Matt Bell on “MY OWN PRISON”

Let's get this out of the way first: there's a good chance you don't think Creed is a good band, or that Scott Stapp is a good singer, or that "My Own Prison" is a good song. If so, you wouldn't be alone. Despite selling millions of copies of their first few albums, despite achieving near-ubiquitous radio and music television presence for years, despite selling out constant live tours for a similar amount of time, Creed has from the very first had more critical detractors than champions.
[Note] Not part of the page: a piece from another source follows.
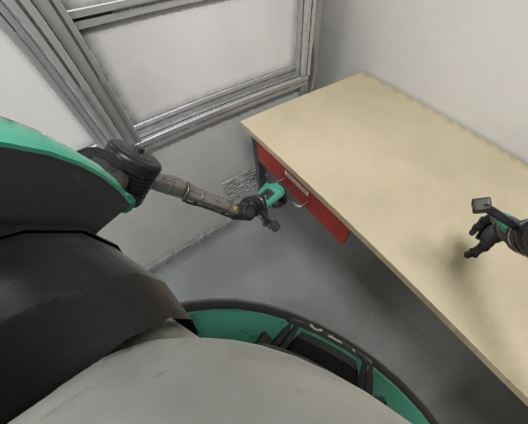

In an infamous cover story for SPIN in 2000, writer Gavin Edwards summed up the band's critical response in a devastating paragraph that, two decades later, my wife and I both still remember:

To wit, some of the phrases critics have used to describe Creed's music: "white-bread, bloated, and monotonous"; "bland and bombastic"; "aimless, formless, charmless bluster"; "Pearl Jam knockoffs." [Apparently tired of the comparisons, [bassist Brian] Marshall recently said that Eddie Vedder "wishes he could write like Scott Stapp." Stapp subsequently apologized on behalf of the band, calling Marshall's comments an example of "arrogance and stupidity."] An Ohio paper called Stapp a "Prince Valiant-Jesus-Jim Morrison cartoon rocker." Shawn Crahan of Slipknot complained to a Canadian newspaper, "If I gotta listen to bands like Creed anymore, I might as well shoot myself, dude."

Similarly, in a brutal 1998 review titled "Grunge Gets Religion, and It's Not Pretty," a New York Times reviewer mocked Creed's lyrics, Stapp's stagecraft, and the band's religion, before finally concluding: "Convictions aside, Creed's weakness is its music."
If Creed wasn't for any of these critics or fellow musicians—and it decidedly was not—then who was Creed for?
Maybe Creed was grunge for people born a little late for grunge, as well as Christian rock for Christians ashamed to admit that's why they liked it, made by a Christian band equally reluctant to admit what it was, if doing so would cost its members their one best shot at fame.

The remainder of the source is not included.